NB Schedules may be subject to change - especially to make way for coverage surrounding the Queen Mother's funeral on Wednesday. It's worth checking a daily paper or www.radiotimes.com for up-to-date listings.
television programmes
classics, "Must See TV"
None this week.
programmes worth watching out for, which don't make it to MSTV status
Tuesday April 9th, 23.20, BBC2 Bodypackers
Documentary tracking Jamaican mother Aldine Gayle's life in a Kent jail, where she is serving a seven year sentence for cocaine smuggling.
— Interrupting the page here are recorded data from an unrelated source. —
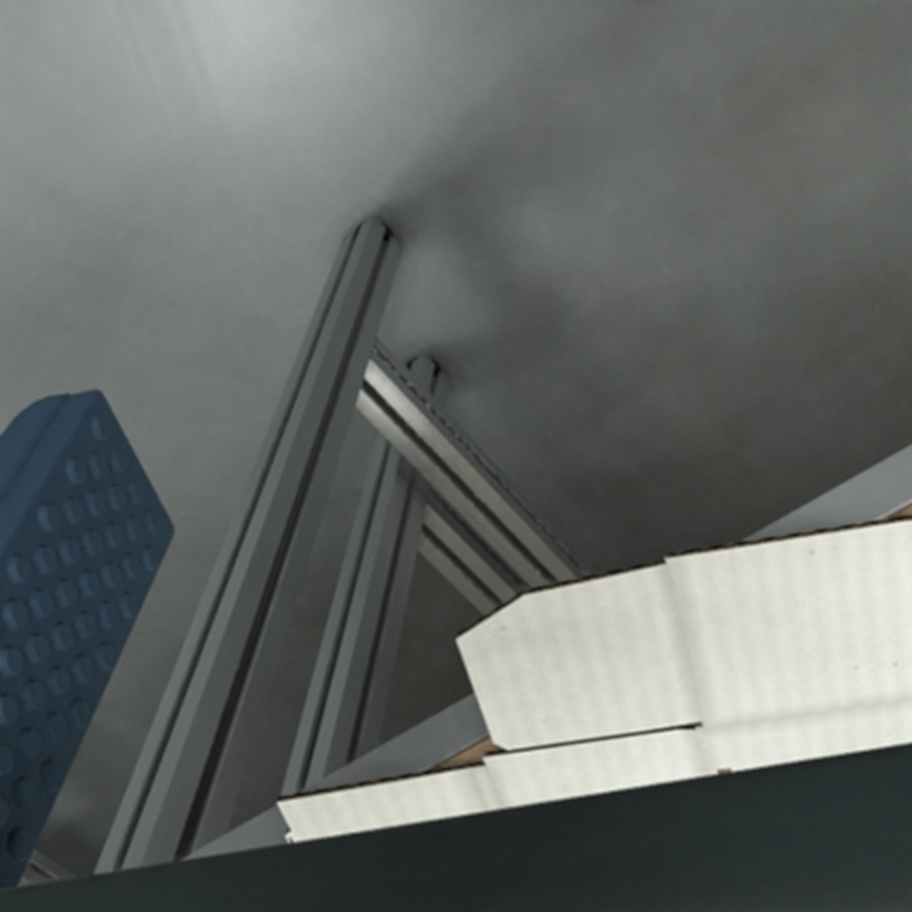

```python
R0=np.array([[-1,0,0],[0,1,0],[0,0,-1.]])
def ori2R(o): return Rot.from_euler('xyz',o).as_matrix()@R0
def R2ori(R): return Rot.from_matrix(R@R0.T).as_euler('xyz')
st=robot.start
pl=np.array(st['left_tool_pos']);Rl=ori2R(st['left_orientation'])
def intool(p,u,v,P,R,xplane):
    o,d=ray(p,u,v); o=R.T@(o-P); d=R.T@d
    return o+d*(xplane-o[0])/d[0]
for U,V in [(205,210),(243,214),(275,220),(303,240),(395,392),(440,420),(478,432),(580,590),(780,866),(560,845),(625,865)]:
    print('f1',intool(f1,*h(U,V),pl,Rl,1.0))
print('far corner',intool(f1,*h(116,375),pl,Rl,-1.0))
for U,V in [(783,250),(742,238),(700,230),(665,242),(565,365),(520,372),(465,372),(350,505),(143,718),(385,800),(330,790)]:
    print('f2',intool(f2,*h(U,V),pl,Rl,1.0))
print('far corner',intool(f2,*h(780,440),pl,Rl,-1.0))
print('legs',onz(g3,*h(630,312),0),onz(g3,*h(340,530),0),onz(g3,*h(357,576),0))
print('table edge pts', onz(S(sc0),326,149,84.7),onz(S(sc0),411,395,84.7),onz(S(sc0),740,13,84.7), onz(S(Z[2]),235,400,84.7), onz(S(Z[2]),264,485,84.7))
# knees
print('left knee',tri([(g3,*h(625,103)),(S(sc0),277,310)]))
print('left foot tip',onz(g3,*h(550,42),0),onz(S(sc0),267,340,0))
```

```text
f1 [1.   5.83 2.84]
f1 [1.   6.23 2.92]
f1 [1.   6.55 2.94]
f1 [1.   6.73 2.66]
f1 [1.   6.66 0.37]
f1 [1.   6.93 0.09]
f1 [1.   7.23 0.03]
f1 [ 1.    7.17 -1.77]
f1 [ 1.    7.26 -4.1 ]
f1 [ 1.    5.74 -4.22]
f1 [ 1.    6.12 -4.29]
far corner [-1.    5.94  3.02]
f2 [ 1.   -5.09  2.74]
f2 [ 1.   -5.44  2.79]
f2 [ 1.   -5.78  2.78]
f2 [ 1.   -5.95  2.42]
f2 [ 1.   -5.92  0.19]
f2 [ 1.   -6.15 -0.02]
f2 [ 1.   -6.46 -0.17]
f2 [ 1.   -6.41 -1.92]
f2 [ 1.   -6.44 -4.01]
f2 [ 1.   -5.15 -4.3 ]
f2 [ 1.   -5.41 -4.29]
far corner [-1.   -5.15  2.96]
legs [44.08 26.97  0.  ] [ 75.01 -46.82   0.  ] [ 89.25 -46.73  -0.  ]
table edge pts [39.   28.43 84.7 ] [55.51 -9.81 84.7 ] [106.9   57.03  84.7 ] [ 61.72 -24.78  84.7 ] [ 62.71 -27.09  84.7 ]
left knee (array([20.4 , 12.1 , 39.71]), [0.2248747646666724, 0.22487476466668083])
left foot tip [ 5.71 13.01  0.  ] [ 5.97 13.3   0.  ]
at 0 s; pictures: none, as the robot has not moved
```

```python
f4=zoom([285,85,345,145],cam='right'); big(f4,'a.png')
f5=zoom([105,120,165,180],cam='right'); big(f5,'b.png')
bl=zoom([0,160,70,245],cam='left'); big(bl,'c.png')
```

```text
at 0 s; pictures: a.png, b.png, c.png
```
Director: Waheed Khan Producer: Lara Akeju
criminal justice programmes
Sunday April 7th, 23.20, C5 Arrest and Trial
Monday April 8th, 19.30, BBC1 Undercover Cops: 4x4 Reports
Four viewpoints of undercover operations investigated.
Tuesday April 9th, 21.00, BBC1 Shops, Robbers and Videotapes
Focussing on tactics to reduce London street crime.
Producers: Becky Clarke and Lance Williams
Tuesday April 9th, 22.00, C4 Undercover Cops
Undercover policemen are the new forensic pathologists this week. This
documentary traces the history of Scotland Yard's SO10 division.
Director: Edmund Coulthard Producer: Susan Jones
Tuesday April 9th, 20.00, C5 Love You to Death
Your last chance to see a Crime of Passion.
Director: Eric Hawthorn Producer: Karen Rona
Wednesday April 10th, 03.05, ITV Judge Judy
Thursday April 11th, 21.00, C4 Lost Girls: the Missing Stories of the West Murders
This looks at the victims of Fred West as well as revealing the amount of missing
people in Britain.
Friday April 12th, 19.30, C4 Unreported Britain
Talking to victims of crime.
Director: Charlotte Metcalf
social issues documentaries
Monday April 8th, 22.35, C4 Wasted
Looking at Stacey, a 24 year-old heroin addict.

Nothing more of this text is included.